If I had to choose one of the above, it would always be service. Why? You could be the best technical and artistic photographer or illustrator in the world, but if you were rude, bad with deadlines, or were unresponsive to your client, they would most likely find an adequate substitute to replace you on the next shoot.

Of course, there may be the odd occasion when a less experienced photographer shoots so poorly that a client has to have another photographer reshoot the job. My post assumes that you are professional and proficient enough with your skills.

What is Service?

Let’s define “service” for the sake of this post. To me, service is the chain of events leading to a client’s overall impression of you.

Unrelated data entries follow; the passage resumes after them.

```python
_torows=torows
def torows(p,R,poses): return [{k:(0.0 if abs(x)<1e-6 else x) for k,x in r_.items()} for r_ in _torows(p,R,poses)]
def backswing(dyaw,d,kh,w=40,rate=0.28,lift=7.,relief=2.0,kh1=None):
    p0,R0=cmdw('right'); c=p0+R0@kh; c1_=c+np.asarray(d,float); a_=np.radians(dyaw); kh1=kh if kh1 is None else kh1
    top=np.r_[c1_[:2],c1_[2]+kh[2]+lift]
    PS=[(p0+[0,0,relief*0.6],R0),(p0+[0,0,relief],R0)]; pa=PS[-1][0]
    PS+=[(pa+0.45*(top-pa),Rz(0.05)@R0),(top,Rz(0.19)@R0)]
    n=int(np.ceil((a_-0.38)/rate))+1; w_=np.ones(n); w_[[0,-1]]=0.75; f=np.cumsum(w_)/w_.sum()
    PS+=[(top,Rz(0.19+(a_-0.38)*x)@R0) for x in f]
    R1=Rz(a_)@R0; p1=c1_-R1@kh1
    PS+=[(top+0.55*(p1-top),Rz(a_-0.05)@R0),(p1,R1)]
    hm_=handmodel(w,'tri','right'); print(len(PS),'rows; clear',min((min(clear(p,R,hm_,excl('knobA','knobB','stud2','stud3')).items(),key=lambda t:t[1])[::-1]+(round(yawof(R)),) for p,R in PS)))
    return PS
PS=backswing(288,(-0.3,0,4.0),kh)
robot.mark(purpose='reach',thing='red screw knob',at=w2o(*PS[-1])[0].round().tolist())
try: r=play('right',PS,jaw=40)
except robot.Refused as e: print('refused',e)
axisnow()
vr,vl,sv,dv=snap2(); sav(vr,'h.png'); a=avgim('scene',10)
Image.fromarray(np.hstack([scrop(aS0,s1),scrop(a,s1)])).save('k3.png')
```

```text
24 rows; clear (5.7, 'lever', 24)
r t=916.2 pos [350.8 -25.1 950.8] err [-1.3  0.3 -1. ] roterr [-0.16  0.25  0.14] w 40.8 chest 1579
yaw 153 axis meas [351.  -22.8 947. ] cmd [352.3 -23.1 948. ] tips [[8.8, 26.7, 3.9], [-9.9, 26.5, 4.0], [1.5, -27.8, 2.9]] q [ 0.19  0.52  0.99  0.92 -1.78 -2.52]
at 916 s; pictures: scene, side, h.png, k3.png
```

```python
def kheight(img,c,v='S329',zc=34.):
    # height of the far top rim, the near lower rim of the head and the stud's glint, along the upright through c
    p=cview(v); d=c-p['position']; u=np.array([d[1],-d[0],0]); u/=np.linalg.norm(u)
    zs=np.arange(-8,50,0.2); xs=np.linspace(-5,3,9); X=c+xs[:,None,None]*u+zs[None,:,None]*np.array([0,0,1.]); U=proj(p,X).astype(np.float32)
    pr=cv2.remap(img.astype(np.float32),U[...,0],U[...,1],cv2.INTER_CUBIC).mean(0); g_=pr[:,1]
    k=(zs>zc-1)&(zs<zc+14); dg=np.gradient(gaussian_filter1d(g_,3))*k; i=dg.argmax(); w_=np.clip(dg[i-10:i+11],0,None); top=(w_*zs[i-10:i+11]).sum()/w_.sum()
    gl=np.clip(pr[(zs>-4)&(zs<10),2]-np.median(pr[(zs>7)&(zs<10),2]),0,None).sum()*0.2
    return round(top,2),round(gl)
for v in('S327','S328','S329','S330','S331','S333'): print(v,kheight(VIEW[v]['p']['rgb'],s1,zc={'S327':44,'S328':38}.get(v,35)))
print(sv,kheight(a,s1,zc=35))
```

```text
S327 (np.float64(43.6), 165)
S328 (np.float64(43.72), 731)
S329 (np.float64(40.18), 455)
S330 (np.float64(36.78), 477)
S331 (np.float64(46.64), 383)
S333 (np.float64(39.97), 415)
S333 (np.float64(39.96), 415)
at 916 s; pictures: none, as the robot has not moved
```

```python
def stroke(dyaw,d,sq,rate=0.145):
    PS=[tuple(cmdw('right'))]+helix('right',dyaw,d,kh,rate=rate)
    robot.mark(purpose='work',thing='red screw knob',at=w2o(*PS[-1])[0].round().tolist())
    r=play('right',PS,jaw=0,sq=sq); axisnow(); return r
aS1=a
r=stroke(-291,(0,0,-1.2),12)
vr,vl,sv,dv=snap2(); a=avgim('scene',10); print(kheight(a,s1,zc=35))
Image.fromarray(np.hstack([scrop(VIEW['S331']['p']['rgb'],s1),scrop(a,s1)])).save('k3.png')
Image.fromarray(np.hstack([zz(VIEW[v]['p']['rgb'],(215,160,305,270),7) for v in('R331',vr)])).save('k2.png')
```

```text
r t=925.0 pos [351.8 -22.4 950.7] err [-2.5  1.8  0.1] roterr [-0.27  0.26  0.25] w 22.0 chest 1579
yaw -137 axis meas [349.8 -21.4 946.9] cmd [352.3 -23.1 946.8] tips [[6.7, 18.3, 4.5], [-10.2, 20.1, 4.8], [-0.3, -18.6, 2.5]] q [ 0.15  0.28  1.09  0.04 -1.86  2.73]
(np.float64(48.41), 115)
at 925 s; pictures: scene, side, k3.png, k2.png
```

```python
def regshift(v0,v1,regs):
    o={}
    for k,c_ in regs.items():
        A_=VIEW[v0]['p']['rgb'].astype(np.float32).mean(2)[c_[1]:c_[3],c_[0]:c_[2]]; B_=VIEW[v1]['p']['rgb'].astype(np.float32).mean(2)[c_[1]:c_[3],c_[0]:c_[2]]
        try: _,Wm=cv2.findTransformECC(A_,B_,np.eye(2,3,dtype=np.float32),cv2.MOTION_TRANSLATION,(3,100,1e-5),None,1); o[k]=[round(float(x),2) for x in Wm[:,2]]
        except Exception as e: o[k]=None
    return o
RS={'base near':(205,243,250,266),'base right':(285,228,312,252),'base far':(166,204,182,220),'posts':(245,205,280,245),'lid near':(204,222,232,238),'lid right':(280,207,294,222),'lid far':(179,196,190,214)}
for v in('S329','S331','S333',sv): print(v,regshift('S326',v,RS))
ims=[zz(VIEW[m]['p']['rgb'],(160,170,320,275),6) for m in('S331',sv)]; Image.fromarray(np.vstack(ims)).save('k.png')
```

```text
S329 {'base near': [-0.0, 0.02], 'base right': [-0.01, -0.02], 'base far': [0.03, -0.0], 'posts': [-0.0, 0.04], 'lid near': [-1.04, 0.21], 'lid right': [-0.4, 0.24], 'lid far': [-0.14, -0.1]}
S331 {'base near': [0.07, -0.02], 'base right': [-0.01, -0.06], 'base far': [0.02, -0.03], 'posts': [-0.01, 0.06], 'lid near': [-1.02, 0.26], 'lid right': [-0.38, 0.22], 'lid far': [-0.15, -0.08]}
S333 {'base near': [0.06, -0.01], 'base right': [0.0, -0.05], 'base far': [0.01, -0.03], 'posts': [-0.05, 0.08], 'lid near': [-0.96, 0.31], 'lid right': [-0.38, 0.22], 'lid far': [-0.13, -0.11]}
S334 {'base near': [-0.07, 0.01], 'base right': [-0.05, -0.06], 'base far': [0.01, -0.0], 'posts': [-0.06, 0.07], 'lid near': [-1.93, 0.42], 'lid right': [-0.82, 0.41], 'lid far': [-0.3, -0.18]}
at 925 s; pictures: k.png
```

And like marketing, service is an ongoing effort.

Ever wonder why some of your illustrator or photographer colleagues, who may not be as accomplished an artist as you, are always getting more jobs? It’s most likely because they’re providing better service and possibly marketing themselves better – but that’s another discussion.

On the campaigns he works on, the photographers being considered all are qualified to shoot it, so it comes down to personality as the deciding factor.”

APhotoEditor.com‘s Rob Haggart, referring to Mike Kohlbecker, associate creative director at Crispin Porter Bogusky, Los Angeles.

My Tips for Superior Service

This is in no way a comprehensive list, but if followed, it should give you an edge over your less-refined competitors.

  1. People like doing things with their friends. Wouldn’t you rather be shooting for your best friend too, if given a choice? If you can create friendships, or at least approach projects and relationships in a friendly manner, people will want to work with you more often. Another way of stating that: be enthusiastic!
  2. Respond promptly to phone calls and emails.
  3. Show up on time for shoots.
  4. Deliver initial and high-res files as quickly as is reasonable.
  5. If there’s a dispute over a contract, invoice, or anything at all, try not to take it personally and try to consider things from your client’s perspective. Note: that’s not the same as being a pushover.
  6. If you can’t give a full reply to an email or a phone call, at least reply promptly to let someone know that you received the message and will get back to them ASAP. State a timeframe if possible, and perhaps mention if you’re on a shoot.
  7. On creative calls and projects requiring sophisticated concepts, try to step back and look at the project as a potentially satisfying opportunity or challenge. Offer ideas beyond what is expected, as long as you’re not stepping on your client’s toes.
  8. When conflicts arise, don’t assume that the client doesn’t know what they’re talking about. It will keep you open to the possibility that they are correct, or at least frame the dispute in a less-confrontational manner and provide a helpful resolution.
  9. Be polite. I have a 2-year-old boy, and everything we discuss is about please, thank you, and you’re welcome. Common niceties can go a long way, and good energy never hurt anyone. My intent here is not to turn you into a “goody-two-shoes” either. I’m just pointing out that politeness and positive energy can also affect your bottom line.
  10. Send thank-you notes, emails, and promos – and send them often. Show your gratitude for your client’s continued support and remind them that you’re still interested.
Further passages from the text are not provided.